しばらくすると、シナツが小走りで戻ってきた。
「ごめんごめん」
幼い妹たちを放置してしまったことに気付き、慌てて戻ってきたのだ。
「坊ちゃん、お二人をちゃんと見守ってくださいね。王都の治安は良い方ですが、毎年人さらいの被害を聞きます。
女の子、特に淡い色彩の子は狙われやすいので気を付けてください。
狭い路地には立ち入らないこと。寄り道をせず日が暮れる前に帰ってくること。良いですね」
フサはシナツに注意すると、家に戻った。
「じゃあ、行こうか」
シナツはユラに手を差し出した。しかしユラは、
「やっ」
と首を横に振って拒絶の意を表し、サホの腕にしがみついた。
手を振りほどいて走り去ったシナツは、彼女の信用を失ってしまったようだ。信用は育つのに時間がかかるのに、失われるのは一瞬である。
イケメンお兄さんへの道は遠く険しい。
ショックを受けたシナツに、ふくふくした幼児の手が差し出される。
「あにちゃ、なかないで。サホがてをつないであげる」
サホの左手はユラに独占されているが、きりっとした顔で、空いている右手を兄に差し出していた。
「やだ、この子[イケメン]…!」
シナツの胸はキュン、となった。
イケメン幼女を
*****
木場は、王都の西の外れに、アキ川の水を引いて作られた貯木場である。
アキ川の上流、王都の北には山々が連なり、そこで暮らす者は山の恵みで生きている。

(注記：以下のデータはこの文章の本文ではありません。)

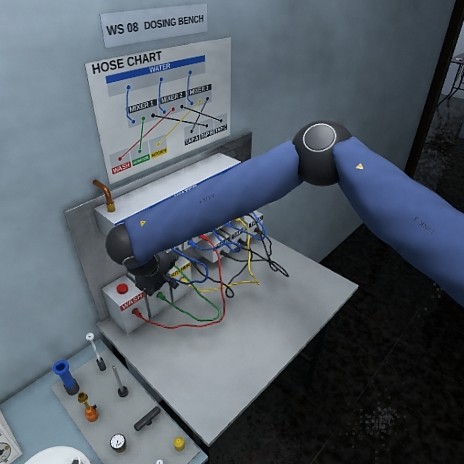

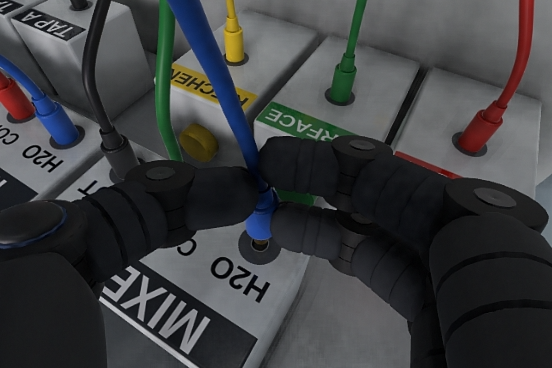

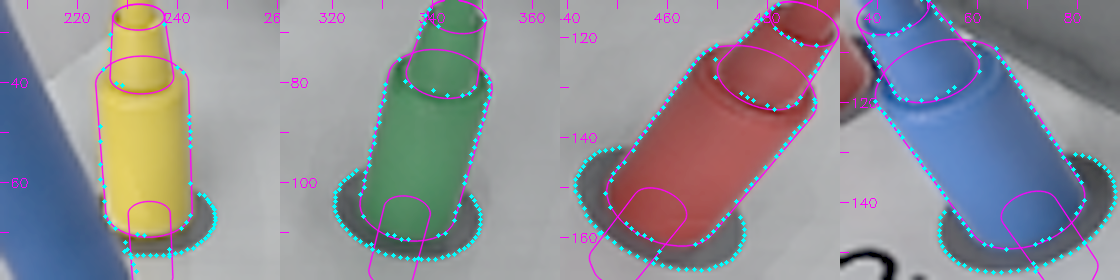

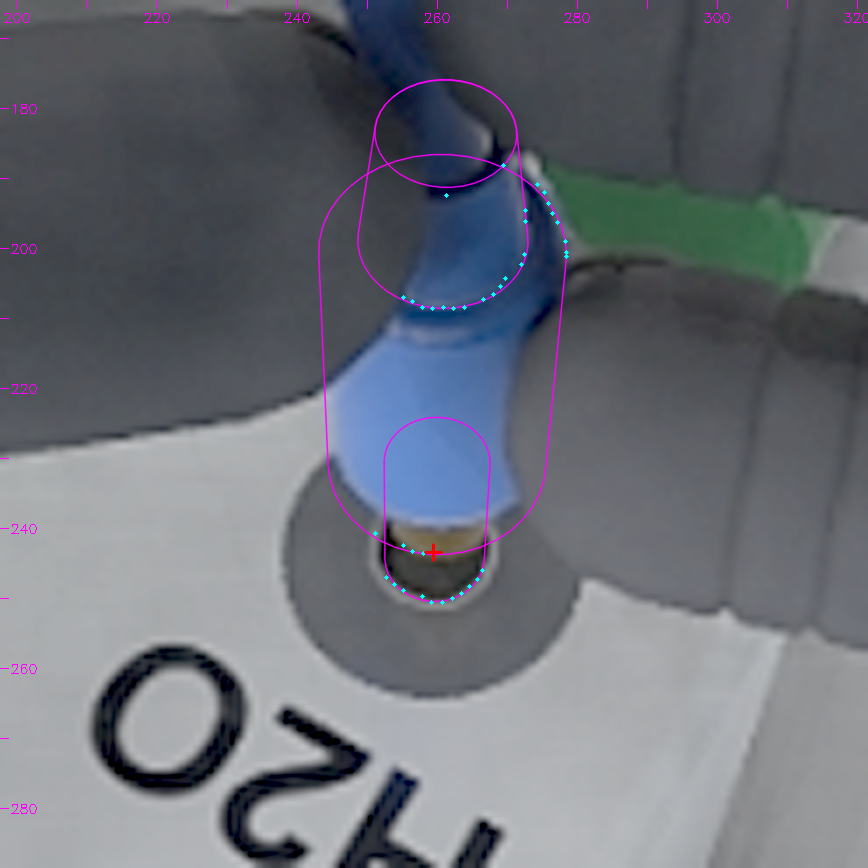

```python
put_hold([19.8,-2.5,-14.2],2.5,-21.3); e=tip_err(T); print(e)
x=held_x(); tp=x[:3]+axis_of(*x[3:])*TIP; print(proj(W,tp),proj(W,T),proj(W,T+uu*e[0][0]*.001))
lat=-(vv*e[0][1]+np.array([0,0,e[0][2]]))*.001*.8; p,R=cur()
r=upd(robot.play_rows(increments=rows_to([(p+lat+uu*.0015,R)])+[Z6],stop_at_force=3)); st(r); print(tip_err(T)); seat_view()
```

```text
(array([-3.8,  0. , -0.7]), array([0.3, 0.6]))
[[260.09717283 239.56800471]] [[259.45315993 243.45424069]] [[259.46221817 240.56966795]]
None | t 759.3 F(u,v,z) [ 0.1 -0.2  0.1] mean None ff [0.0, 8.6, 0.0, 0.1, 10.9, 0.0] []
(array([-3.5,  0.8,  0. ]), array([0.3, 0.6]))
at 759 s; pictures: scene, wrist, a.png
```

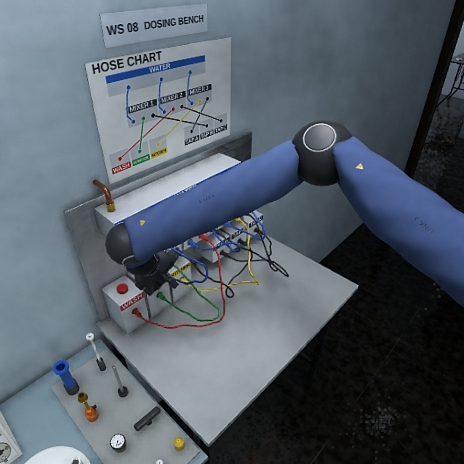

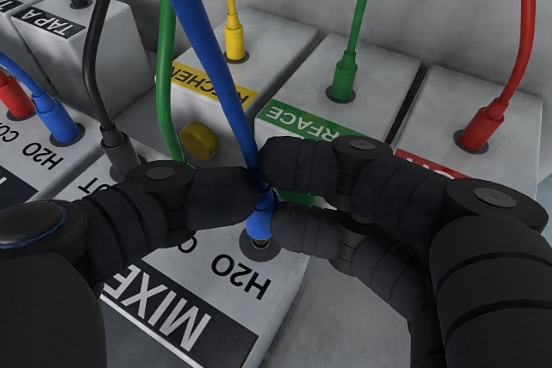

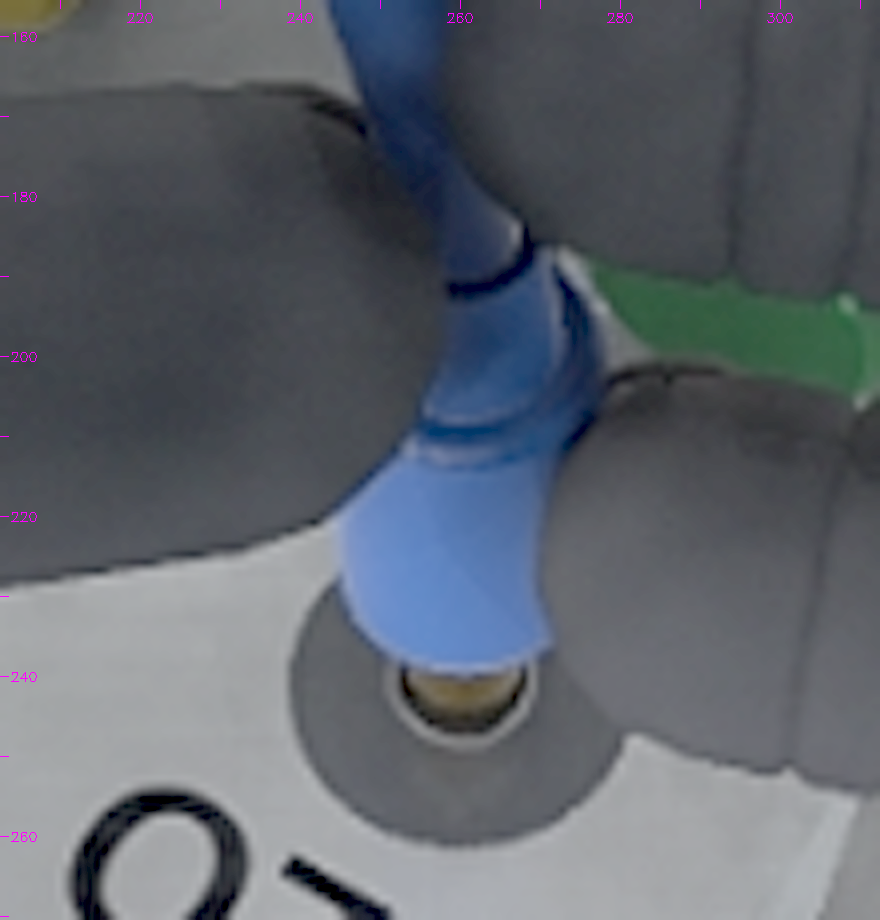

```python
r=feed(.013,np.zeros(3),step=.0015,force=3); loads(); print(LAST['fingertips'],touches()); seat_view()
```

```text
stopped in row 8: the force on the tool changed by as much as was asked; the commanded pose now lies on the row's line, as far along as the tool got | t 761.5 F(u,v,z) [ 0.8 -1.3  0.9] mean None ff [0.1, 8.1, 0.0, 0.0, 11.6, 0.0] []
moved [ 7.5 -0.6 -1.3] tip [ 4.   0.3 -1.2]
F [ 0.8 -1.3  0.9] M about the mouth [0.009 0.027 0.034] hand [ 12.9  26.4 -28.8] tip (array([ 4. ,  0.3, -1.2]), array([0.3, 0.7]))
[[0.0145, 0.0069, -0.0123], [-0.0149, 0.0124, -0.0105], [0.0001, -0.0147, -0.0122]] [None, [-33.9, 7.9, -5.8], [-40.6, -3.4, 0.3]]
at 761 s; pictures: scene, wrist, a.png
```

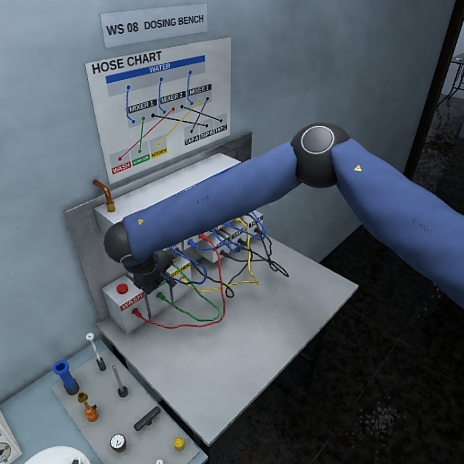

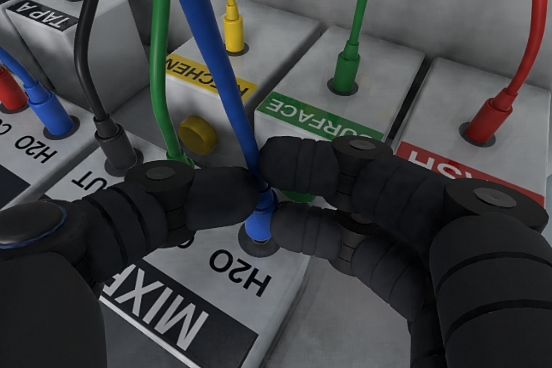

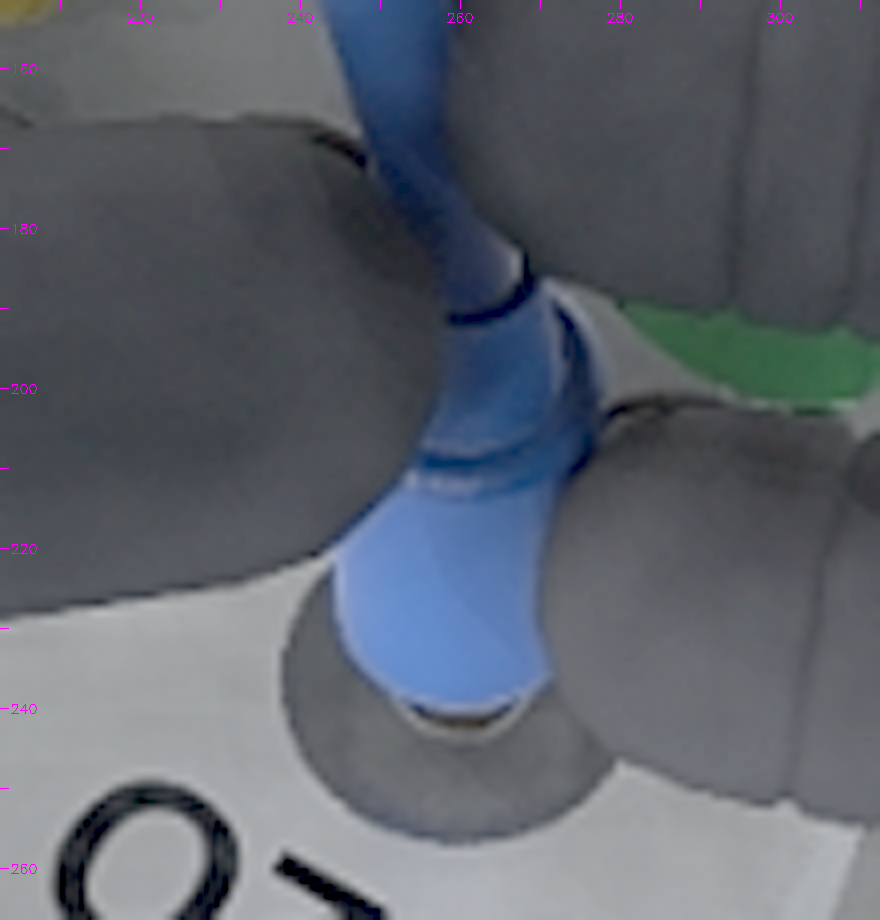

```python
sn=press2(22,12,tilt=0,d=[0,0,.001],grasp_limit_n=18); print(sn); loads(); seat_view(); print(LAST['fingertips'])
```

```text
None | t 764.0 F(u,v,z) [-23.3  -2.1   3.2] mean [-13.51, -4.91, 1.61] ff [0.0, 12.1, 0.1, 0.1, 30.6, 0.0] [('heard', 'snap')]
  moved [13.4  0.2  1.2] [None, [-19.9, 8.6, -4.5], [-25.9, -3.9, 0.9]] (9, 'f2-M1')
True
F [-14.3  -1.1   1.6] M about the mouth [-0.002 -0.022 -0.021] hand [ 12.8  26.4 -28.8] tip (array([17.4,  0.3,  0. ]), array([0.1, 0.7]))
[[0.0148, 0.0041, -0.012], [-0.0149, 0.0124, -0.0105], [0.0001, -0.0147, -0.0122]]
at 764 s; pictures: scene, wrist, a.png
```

木こりを生業とする者が多く、彼らが伐り出した丸太は川を下って王都に届けられ、この木場に集められる。
木場には大小いくつもの池があり、それらを囲むように材木商の倉庫が建つ。
池には、山からはるばるやってきた丸太が、旅の疲れを癒す湯治客のようにのんびりと浮かんでいる。
池のほとりには、筏師と呼ばれる、川上から丸太に乗って渓流下りをして王都に木材を運ぶ専門職の男たちが、上衣を脱いで、色鮮やかな刺青を陽光にさらして休憩している。
他にも木材を池から引き揚げて乾かす人、乾いた木材を荷車に積む人など、様々な人が動き回っている。
そんな喧騒を避けて、ひと気の少ない池のほとりに、ハヤヒトとスルガがいた。
商品にならず打ち捨てられた丸太の上に2人並んで腰かけ、釣り糸を垂らしていた。
「こんな所で釣りなんかして、大人に怒られない?」
幼女2人を引率してきたシナツが、職人たちが忙しく働く池の方を見て言った。
「丸太の浮いていない池なら、僕らが使っても大丈夫だよ。大事な商品にイタズラしたり、仕事の邪魔しない限り、怒られたりしないよ」
スルガが言いながら、シナツに釣竿を渡した。シナツは竿を受け取ると、サホたちに向き直った。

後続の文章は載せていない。